Here's my Mailable class:
<?php
namespace App\Mail;
use Illuminate\Bus\Queueable;
use Illuminate\Mail\Mailable;
use Illuminate\Queue\SerializesModels;
use Illuminate\Contracts\Queue\ShouldQueue;
class OrderConfirmation extends Mailable
{
use Queueable, SerializesModels;
public $message;
public $subject;
public $from;
/**
* Create a new message instance.
*
* @return void
*/
public function __construct($message, $subject, $from)
{
$this->message = $message;
$this->subject = $subject;
$this->from = $from;
}
/**
* Build the message.
*
* @return $this
*/
public function build()
{
return $this->from($this->from)
->subject($this->subject)
->view('emails.orders.confirmation');
}
}
I'm trying to check that mail has certain From address like this:
Mail::fake();
$customer = '[email protected]';
$from = '[email protected]';
Mail::to($customer)->queue(new OrderConfirmation('Some Message', 'Some Subject', $from));
Mail::assertQueued(OrderConfirmation::class, function ($mail) {
return $mail->hasFrom('[email protected]');
});
but it gets "ErrorException: Illegal string offset 'address' "

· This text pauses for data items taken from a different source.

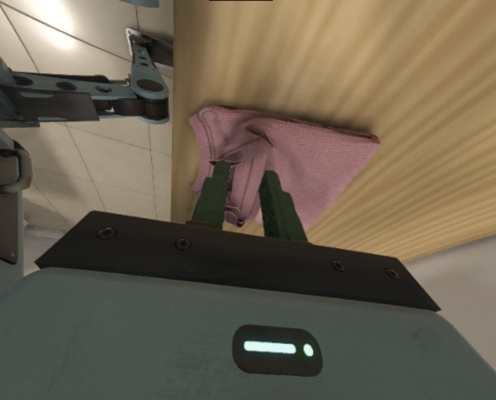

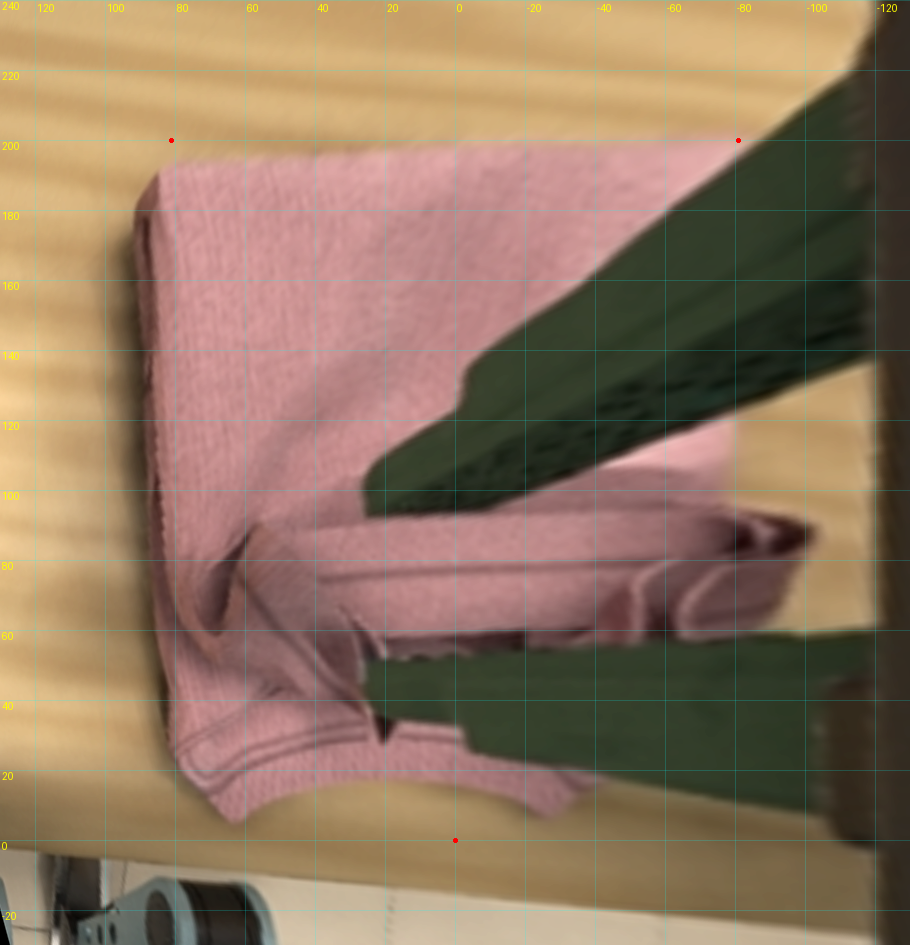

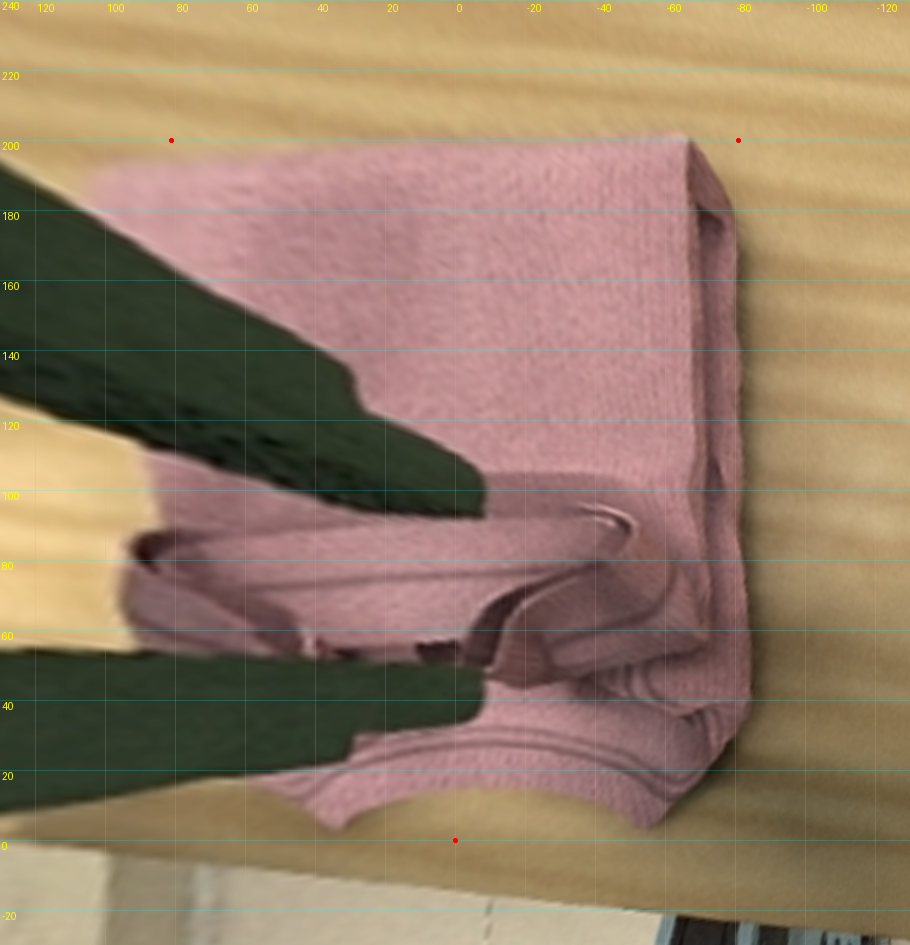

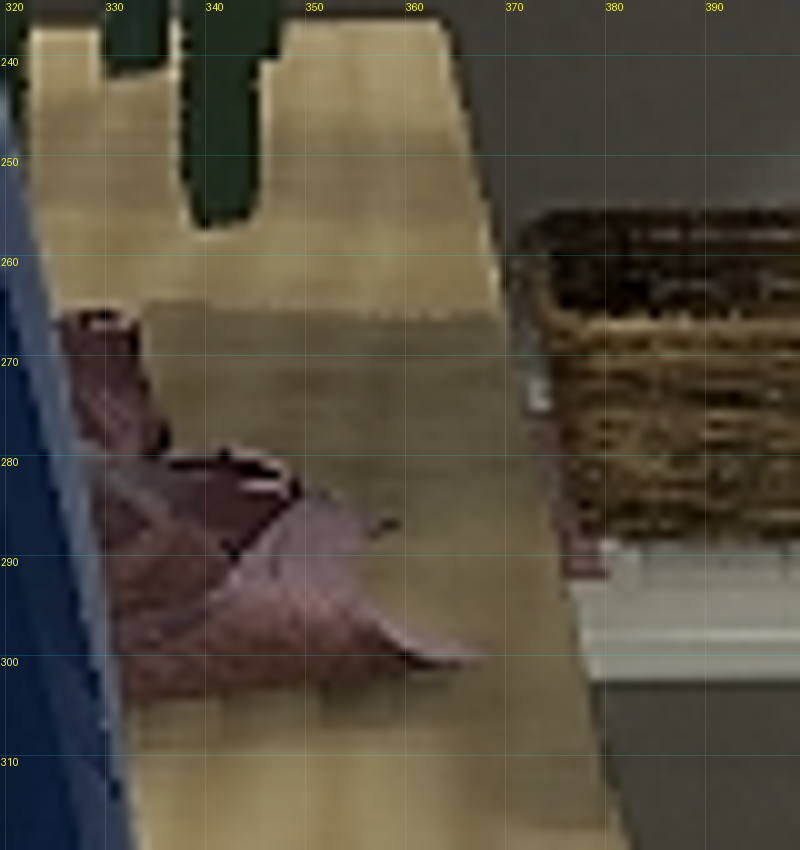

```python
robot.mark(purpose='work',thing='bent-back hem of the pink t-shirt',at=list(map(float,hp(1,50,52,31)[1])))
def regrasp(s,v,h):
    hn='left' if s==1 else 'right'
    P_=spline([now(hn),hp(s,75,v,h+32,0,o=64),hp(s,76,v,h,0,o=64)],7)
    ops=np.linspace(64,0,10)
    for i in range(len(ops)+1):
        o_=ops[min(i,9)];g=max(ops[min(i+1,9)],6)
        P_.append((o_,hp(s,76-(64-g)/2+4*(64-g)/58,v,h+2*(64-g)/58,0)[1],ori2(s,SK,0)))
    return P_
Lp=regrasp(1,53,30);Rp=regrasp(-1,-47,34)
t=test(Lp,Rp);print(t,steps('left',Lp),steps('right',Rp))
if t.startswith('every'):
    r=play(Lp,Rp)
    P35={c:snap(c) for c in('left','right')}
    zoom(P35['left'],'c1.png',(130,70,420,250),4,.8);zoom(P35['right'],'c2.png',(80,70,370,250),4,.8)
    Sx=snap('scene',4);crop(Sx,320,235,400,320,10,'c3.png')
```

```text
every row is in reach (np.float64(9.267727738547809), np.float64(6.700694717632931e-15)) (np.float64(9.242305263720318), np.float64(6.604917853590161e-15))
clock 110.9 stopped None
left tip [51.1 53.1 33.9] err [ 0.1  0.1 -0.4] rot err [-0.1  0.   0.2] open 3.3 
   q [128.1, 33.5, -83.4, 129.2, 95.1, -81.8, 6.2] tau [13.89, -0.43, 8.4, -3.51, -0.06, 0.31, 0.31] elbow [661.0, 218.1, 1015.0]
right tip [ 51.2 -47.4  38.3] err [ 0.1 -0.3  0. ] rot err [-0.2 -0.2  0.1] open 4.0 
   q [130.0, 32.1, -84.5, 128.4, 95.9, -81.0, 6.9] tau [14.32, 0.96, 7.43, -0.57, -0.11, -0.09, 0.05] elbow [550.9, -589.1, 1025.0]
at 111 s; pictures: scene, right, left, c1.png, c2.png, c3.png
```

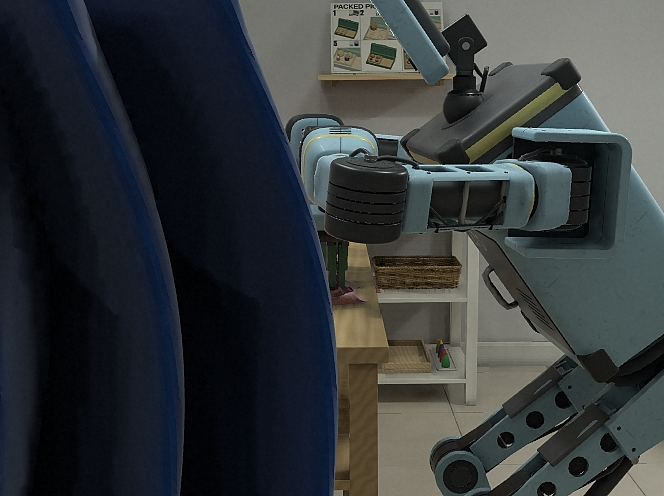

/var/www/vendor/laravel/framework/src/Illuminate/Mail/Mailable.php:597
Laravel 5.6
Is it a bug or am I doing something wrong?
The reason you're getting this issue is because you're overriding the $from
property in the Mailable
class.
You could remove the $from
property you have set up in the class and call the from()
method from the constructor:
public $message;
public function __construct($message, $subject, $from)
{
$this->message = $message;
$this->subject = $subject;
$this->from($from);
}
public function build()
{
return $this->view('emails.orders.confirmation');
}
Alternatively, you could rename the $from
property to something like $fromAddress
.
NB The same was happening with subject
as well but since the subject()
method is simply there to assign a value to the subject property on the class is wasn't actually causing an issue.